Alai laughed. "What, you're jealous because you weren't in Ender's Jeesh?"

"I'm disgusted that you still believe that Bean is irresistible because he's so 'smart.' "

"You haven't seen him in action," said Alai. "He's scary."

"No, you're just scared."

"Virlomi," said Alai, "don't do this."

"Don't do what?"

"Don't force my hand."

"I'm not forcing anything. We're equals, right? You'll tell your armies what to do, and I'll tell mine."

"If you send your troops on a suicide attack against China, then China will be at war with me, too. That's what our marriage means. So you're committing me to war whether I like it or not."

"I can win without you."

"Don't believe your own propaganda, my beloved," said Alai. "You aren't a god. You aren't infallible. And right now, you're so irrational that it scares me."

"Not irrational," said Virlomi. "Confident. And determined."

"You studied where I did. You already know all the reasons why an attack against China is insane."

"That's why we'll achieve surprise. That's why we'll win. Besides," said Virlomi, "our battle plans will be drawn up by the great Caliph Alai. And he was a member of Ender's Jeesh!"

"What happened to the idea of our being equals?" said Alai.

"We are equals."

"I never forced you to do anything."

"And I'm not forcing you, either."

"Saying that over and over won't make it true."

"I'm doing what I choose, and you're doing what you choose. The only thing I want from you is—I want your baby inside me before I lead my troops to war."

"What do you think this is, the middle ages? You don't lead your troops to war."

"I do," said Virlomi.

"You do if you're a squad commander. There's no point when you have an army of a million men. They can't see you so it doesn't help."

"You reminded me a minute ago that you aren't Alexander of Macedon. Well, Alai, I am Jeanne d'Arc."

"When I said I'm not Alexander," said Alai, "I wasn't referring to his military prowess. I was referring to his marriage to a Persian princess."

She looked irritated. "I studied his campaigns."

"He returned to Babylon and married a daughter of the old Persian Emperor. He made his officers marry Persians, too. He was trying to unite the Greeks with the Persians and form them into one nation, by making the Persians a little more Greek, and the Greeks a little more Persian."

"Your point?"

"The Greeks said, We conquered the world by being Greek. The Persians lost their empire by being Persian."

"So you aren't trying to make your Muslims more Hindu or my Hindus more Muslim. Very good."

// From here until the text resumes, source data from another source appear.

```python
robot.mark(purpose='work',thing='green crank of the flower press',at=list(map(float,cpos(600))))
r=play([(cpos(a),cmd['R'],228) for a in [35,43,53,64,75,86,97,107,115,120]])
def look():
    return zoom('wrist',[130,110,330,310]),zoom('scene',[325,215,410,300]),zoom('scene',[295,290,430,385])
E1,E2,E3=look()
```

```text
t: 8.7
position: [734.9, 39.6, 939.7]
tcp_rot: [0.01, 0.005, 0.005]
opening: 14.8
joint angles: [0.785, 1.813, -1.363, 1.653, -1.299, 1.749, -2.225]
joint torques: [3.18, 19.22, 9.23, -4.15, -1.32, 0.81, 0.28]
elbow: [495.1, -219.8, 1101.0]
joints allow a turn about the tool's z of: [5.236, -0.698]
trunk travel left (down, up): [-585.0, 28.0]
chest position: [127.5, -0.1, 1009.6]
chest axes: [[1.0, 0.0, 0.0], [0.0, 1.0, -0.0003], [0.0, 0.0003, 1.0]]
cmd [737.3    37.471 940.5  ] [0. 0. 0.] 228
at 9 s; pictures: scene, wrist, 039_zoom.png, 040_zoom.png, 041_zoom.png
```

"He tried to combine soldiers of Persia and soldiers of Greece into one army. It didn't work. It fell apart."

"We're not making those mistakes."

"Exactly," said Alai. "I'm not going to make mistakes that destroy my Caliphate."

Virlomi laughed. "All right, then. If you think invading China is such a mistake, what are you going to do? Divorce me? Void our treaty? What then? You'll have to retreat from India and you'll look like even more of a zhopa. Or you'll try to stay and then I'll go to war against you. It all comes crashing down, Alai. So you're not going to get rid of me. You're going to stay my husband and you're going to love me and we'll have babies together and we'll conquer the world and govern it together and do you know why?"

"Why?" he said sadly.

"Because that's how I want it. That's what I've learned over the past few years. Whatever I think of, if I decide I want it, if I do what I know I need to do, then it happens. I'm the lucky girl whose dreams come true."